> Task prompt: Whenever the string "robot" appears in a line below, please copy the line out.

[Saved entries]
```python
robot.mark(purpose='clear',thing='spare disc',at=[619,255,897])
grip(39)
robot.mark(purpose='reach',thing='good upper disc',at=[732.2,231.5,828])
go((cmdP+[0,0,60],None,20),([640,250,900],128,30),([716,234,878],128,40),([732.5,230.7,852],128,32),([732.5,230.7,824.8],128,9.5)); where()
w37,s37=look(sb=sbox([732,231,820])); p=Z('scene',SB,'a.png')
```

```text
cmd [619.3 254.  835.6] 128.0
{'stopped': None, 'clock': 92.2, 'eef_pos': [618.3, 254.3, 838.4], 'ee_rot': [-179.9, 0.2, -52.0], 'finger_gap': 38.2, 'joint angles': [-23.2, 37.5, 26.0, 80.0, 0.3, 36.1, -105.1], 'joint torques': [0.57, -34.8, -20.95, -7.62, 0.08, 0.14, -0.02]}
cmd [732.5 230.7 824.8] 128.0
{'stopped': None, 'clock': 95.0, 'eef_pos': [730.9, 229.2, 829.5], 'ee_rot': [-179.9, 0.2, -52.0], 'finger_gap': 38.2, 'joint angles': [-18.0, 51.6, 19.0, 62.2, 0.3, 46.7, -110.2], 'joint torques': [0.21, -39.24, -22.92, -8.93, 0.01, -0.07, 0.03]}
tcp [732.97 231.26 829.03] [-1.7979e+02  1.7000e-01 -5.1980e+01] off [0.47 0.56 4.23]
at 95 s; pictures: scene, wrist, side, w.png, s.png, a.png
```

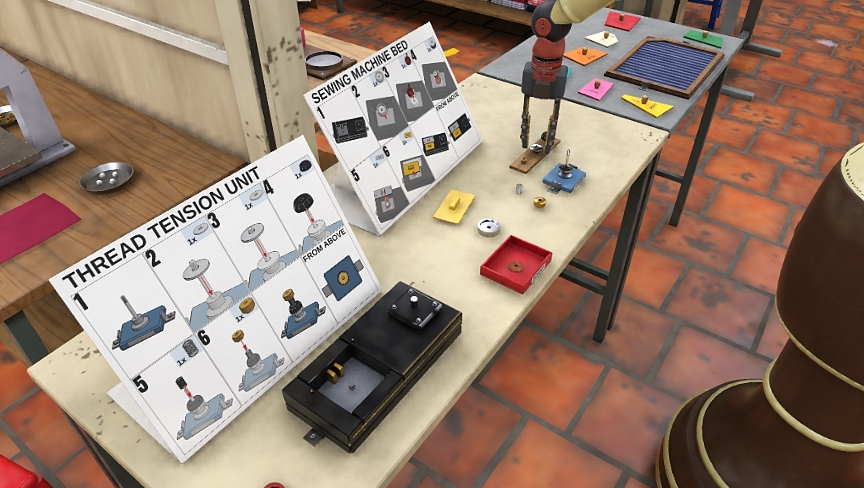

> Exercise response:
robot.mark(purpose='clear',thing='spare disc',at=[619,255,897])
robot.mark(purpose='reach',thing='good upper disc',at=[732.2,231.5,828])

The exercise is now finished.